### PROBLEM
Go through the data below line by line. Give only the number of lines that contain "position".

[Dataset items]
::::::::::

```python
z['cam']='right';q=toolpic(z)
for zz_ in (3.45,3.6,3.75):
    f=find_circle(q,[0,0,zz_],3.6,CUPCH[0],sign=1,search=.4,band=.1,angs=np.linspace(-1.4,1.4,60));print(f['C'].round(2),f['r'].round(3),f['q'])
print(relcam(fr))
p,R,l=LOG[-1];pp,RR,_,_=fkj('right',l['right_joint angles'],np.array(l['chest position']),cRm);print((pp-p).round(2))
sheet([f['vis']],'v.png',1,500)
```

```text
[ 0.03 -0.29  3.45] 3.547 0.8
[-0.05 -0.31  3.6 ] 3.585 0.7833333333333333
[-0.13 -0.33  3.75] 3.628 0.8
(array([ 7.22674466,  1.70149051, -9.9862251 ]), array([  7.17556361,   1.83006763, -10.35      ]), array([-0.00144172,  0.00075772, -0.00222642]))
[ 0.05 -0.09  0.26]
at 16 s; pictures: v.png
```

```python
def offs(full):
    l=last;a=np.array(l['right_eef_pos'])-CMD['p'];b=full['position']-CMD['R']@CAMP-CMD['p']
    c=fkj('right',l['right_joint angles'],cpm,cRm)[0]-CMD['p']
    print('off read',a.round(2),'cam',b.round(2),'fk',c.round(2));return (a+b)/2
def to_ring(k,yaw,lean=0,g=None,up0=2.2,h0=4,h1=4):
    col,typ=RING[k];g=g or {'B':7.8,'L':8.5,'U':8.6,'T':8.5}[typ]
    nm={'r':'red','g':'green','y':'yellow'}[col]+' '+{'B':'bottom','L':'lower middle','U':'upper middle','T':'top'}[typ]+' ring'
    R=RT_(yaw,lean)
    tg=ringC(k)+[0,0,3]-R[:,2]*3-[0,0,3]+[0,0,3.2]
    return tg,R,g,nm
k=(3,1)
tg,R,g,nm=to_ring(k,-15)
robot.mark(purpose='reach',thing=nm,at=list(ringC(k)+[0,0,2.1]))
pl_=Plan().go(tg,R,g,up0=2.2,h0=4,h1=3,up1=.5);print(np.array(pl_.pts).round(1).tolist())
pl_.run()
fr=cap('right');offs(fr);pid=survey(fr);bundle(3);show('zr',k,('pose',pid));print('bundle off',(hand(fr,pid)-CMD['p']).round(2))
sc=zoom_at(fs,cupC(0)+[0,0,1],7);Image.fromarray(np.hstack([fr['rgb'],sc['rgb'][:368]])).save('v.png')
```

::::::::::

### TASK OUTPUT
2